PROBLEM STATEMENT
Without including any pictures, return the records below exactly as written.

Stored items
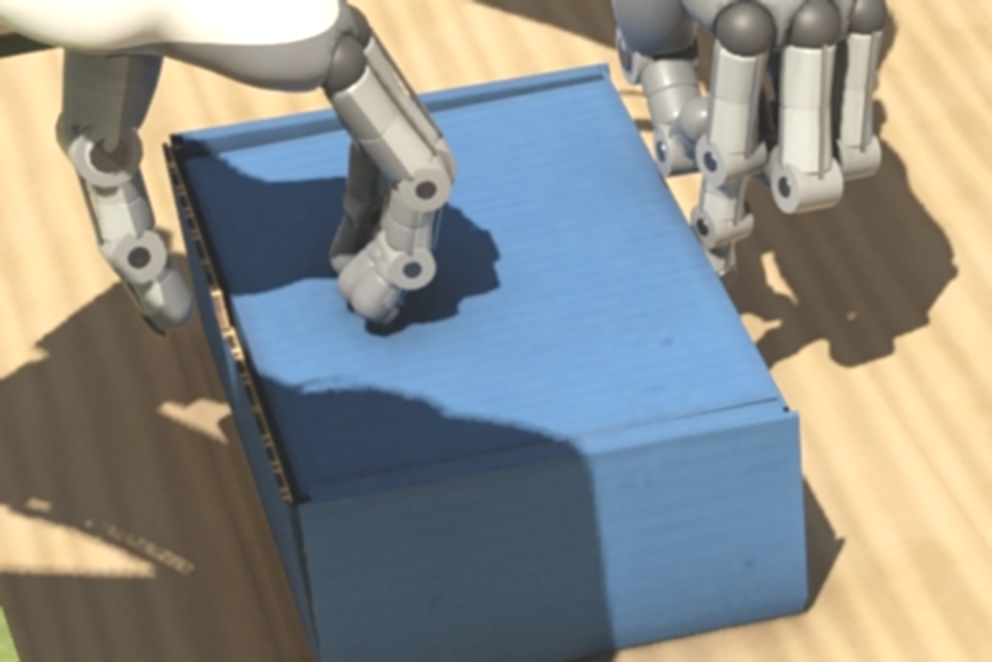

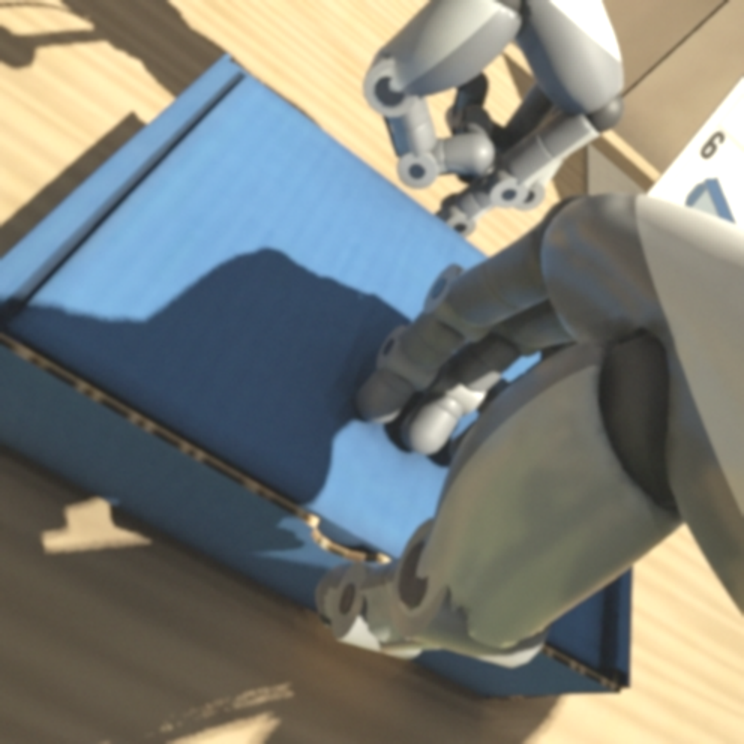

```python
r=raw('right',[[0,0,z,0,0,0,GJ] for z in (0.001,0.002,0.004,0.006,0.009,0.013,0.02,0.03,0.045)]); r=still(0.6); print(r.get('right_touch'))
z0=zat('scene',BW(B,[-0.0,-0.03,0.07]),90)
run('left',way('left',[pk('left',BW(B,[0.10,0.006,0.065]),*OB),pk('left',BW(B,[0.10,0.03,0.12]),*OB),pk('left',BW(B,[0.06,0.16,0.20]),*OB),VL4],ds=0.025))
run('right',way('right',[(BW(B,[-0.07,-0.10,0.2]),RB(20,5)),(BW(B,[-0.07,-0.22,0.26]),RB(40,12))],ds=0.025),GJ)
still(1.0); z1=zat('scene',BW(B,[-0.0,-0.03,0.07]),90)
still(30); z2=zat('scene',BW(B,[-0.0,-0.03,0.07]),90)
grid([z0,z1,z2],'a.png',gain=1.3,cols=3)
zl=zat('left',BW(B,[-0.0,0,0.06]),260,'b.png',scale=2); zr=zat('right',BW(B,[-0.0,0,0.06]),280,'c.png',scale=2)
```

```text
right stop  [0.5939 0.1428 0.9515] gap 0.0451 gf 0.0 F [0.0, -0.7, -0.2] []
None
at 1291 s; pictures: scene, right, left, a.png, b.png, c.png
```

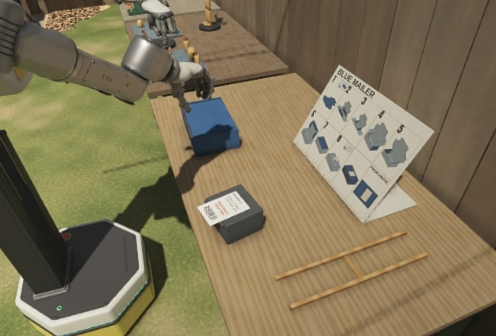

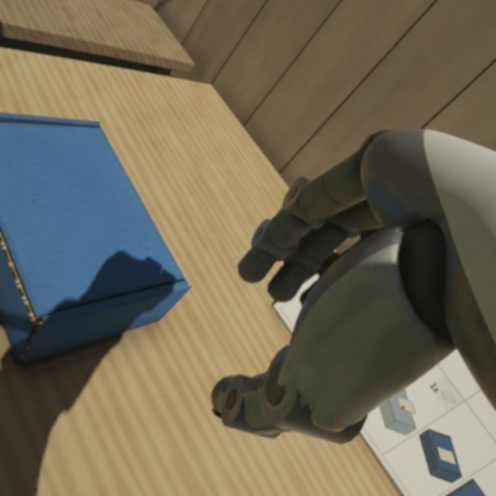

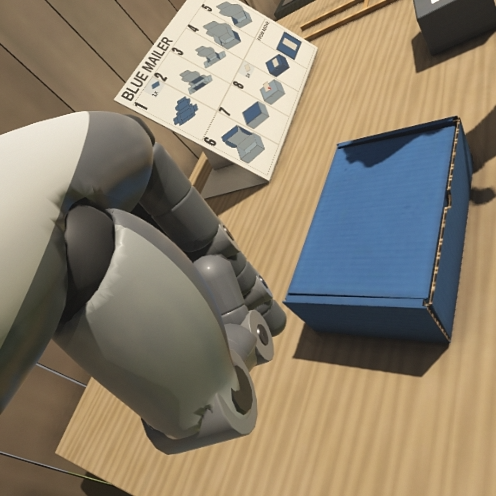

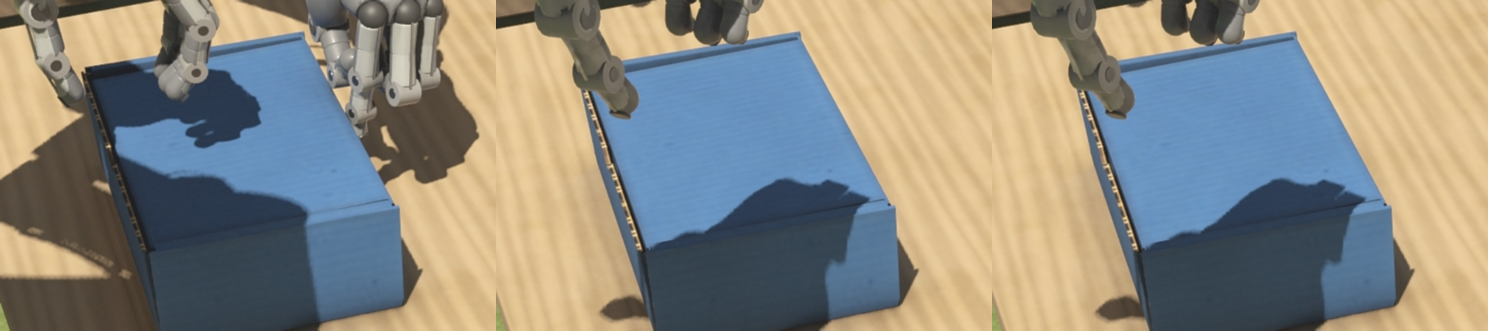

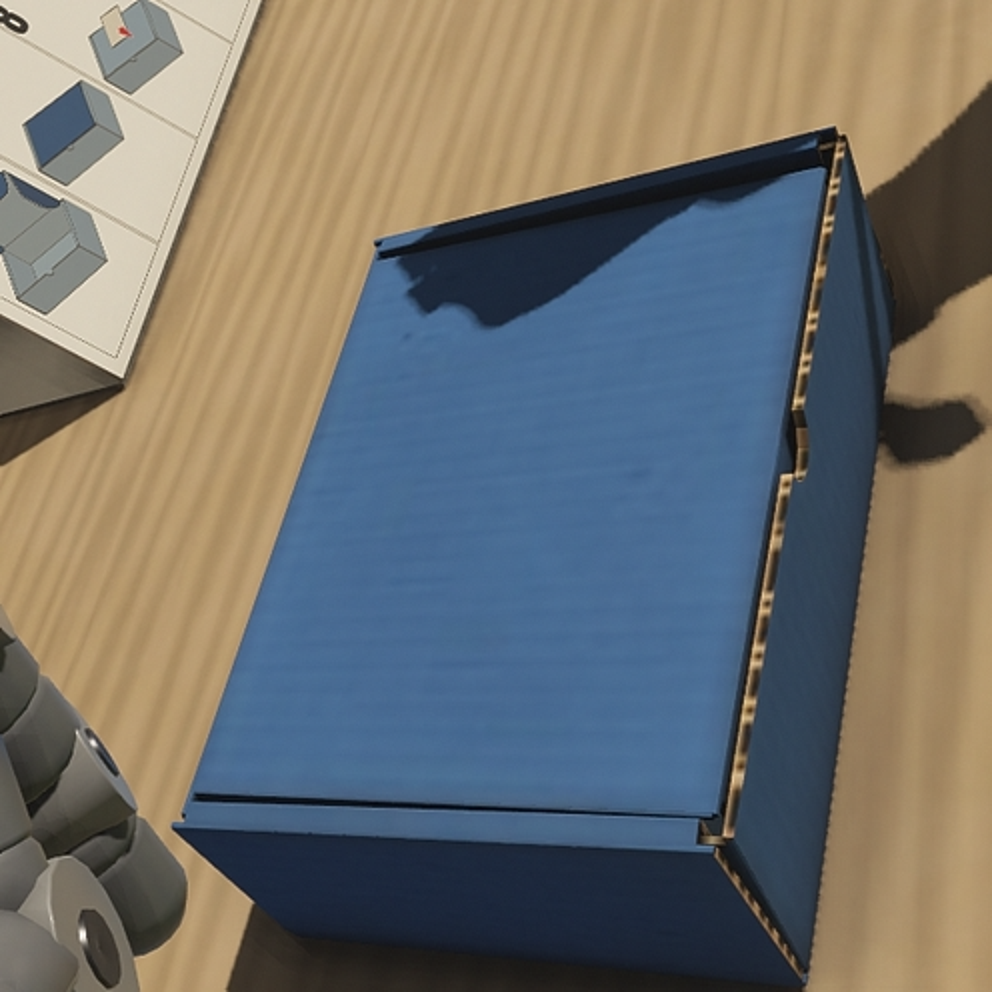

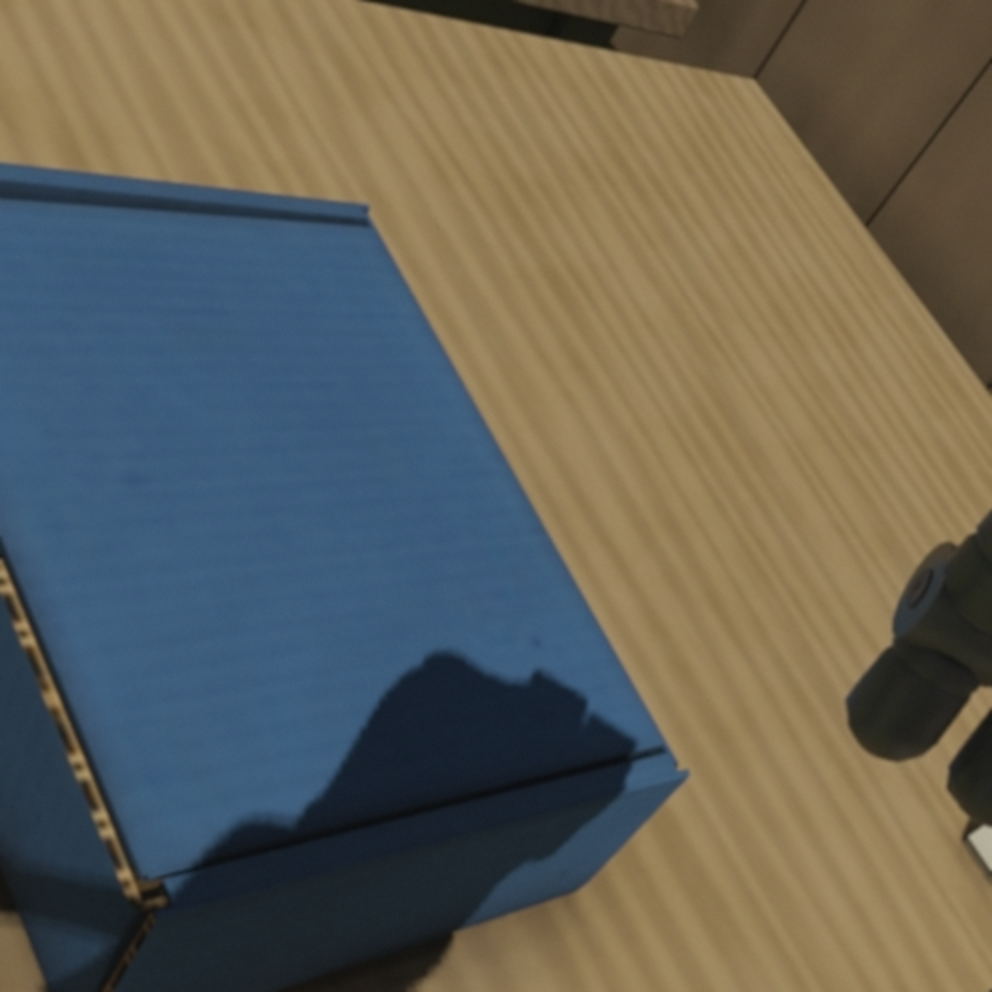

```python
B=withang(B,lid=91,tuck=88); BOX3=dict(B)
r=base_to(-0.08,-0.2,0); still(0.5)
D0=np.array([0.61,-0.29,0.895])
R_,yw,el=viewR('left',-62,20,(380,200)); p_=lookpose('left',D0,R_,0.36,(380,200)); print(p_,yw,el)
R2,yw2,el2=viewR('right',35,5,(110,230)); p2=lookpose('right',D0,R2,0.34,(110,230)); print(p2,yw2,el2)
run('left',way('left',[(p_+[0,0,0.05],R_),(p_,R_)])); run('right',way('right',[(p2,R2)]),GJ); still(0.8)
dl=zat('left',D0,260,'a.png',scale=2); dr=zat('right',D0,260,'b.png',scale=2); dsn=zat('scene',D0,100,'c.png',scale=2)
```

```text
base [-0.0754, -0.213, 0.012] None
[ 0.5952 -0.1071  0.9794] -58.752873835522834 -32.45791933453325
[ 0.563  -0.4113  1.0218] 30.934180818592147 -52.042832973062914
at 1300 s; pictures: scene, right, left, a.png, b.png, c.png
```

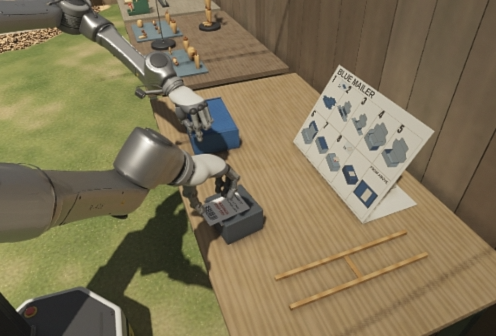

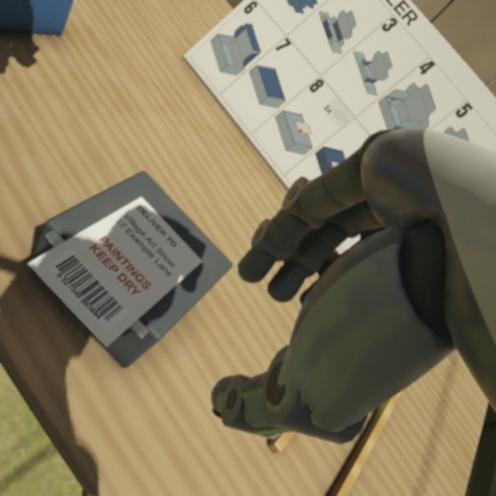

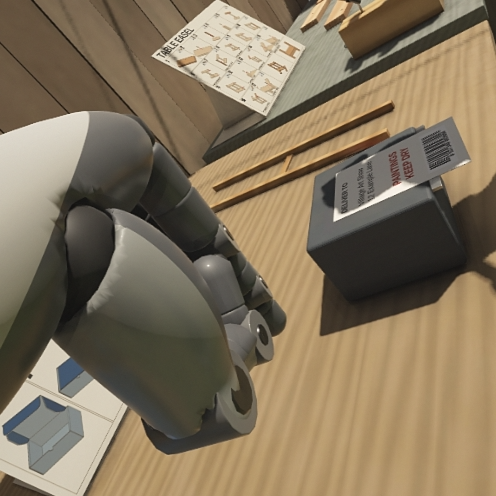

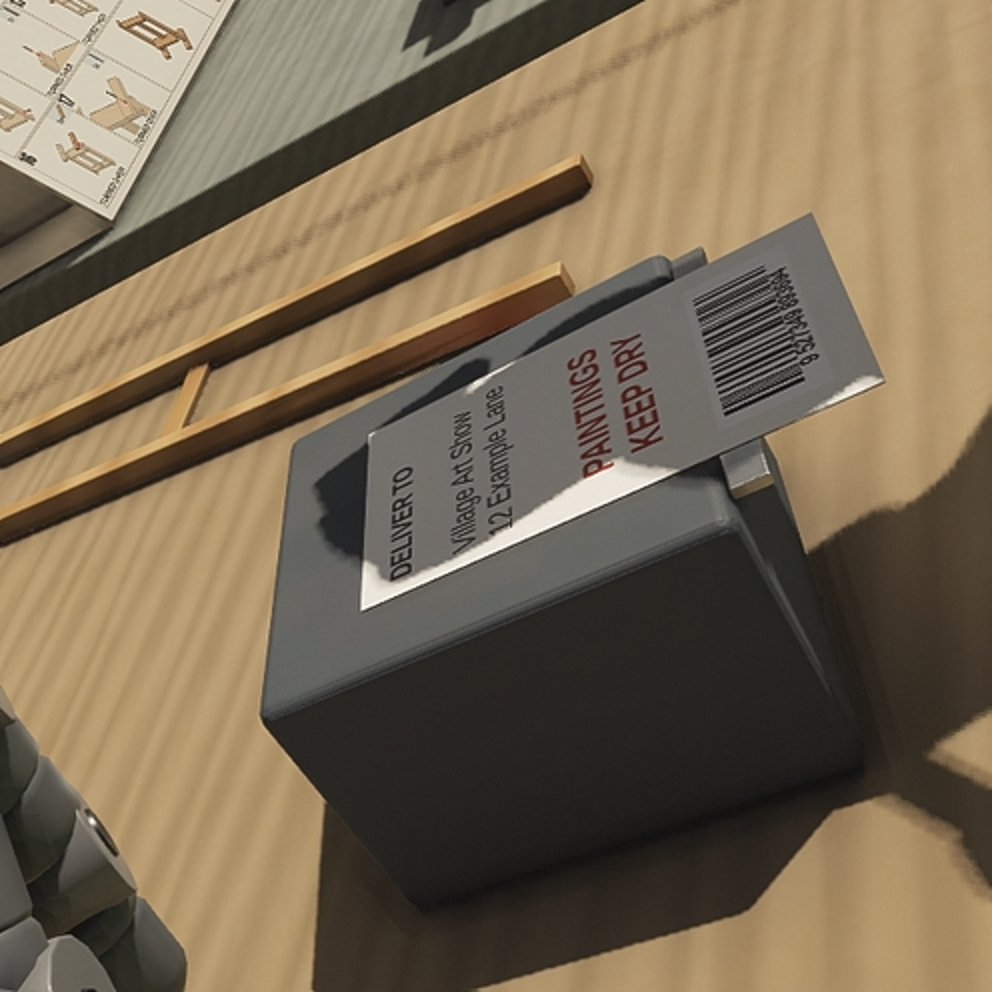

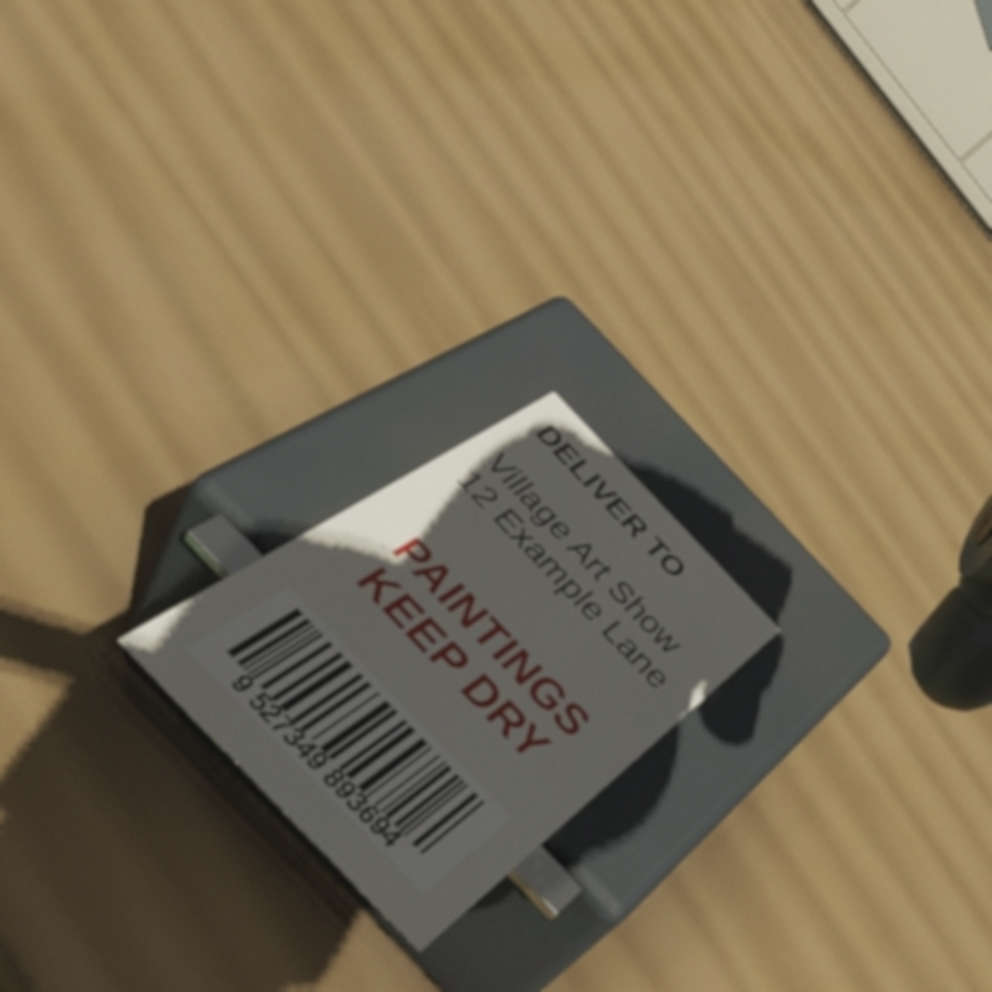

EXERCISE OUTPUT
```python
r=raw('right',[[0,0,z,0,0,0,GJ] for z in (0.001,0.002,0.004,0.006,0.009,0.013,0.02,0.03,0.045)]); r=still(0.6); print(r.get('right_touch'))
z0=zat('scene',BW(B,[-0.0,-0.03,0.07]),90)
run('left',way('left',[pk('left',BW(B,[0.10,0.006,0.065]),*OB),pk('left',BW(B,[0.10,0.03,0.12]),*OB),pk('left',BW(B,[0.06,0.16,0.20]),*OB),VL4],ds=0.025))
run('right',way('right',[(BW(B,[-0.07,-0.10,0.2]),RB(20,5)),(BW(B,[-0.07,-0.22,0.26]),RB(40,12))],ds=0.025),GJ)
still(1.0); z1=zat('scene',BW(B,[-0.0,-0.03,0.07]),90)
still(30); z2=zat('scene',BW(B,[-0.0,-0.03,0.07]),90)
grid([z0,z1,z2],'a.png',gain=1.3,cols=3)
zl=zat('left',BW(B,[-0.0,0,0.06]),260,'b.png',scale=2); zr=zat('right',BW(B,[-0.0,0,0.06]),280,'c.png',scale=2)
```

```text
right stop  [0.5939 0.1428 0.9515] gap 0.0451 gf 0.0 F [0.0, -0.7, -0.2] []
None
at 1291 s; pictures: scene, right, left, a.png, b.png, c.png
```







```python
B=withang(B,lid=91,tuck=88); BOX3=dict(B)
r=base_to(-0.08,-0.2,0); still(0.5)
D0=np.array([0.61,-0.29,0.895])
R_,yw,el=viewR('left',-62,20,(380,200)); p_=lookpose('left',D0,R_,0.36,(380,200)); print(p_,yw,el)
R2,yw2,el2=viewR('right',35,5,(110,230)); p2=lookpose('right',D0,R2,0.34,(110,230)); print(p2,yw2,el2)
run('left',way('left',[(p_+[0,0,0.05],R_),(p_,R_)])); run('right',way('right',[(p2,R2)]),GJ); still(0.8)
dl=zat('left',D0,260,'a.png',scale=2); dr=zat('right',D0,260,'b.png',scale=2); dsn=zat('scene',D0,100,'c.png',scale=2)
```

```text
base [-0.0754, -0.213, 0.012] None
[ 0.5952 -0.1071  0.9794] -58.752873835522834 -32.45791933453325
[ 0.563  -0.4113  1.0218] 30.934180818592147 -52.042832973062914
at 1300 s; pictures: scene, right, left, a.png, b.png, c.png
```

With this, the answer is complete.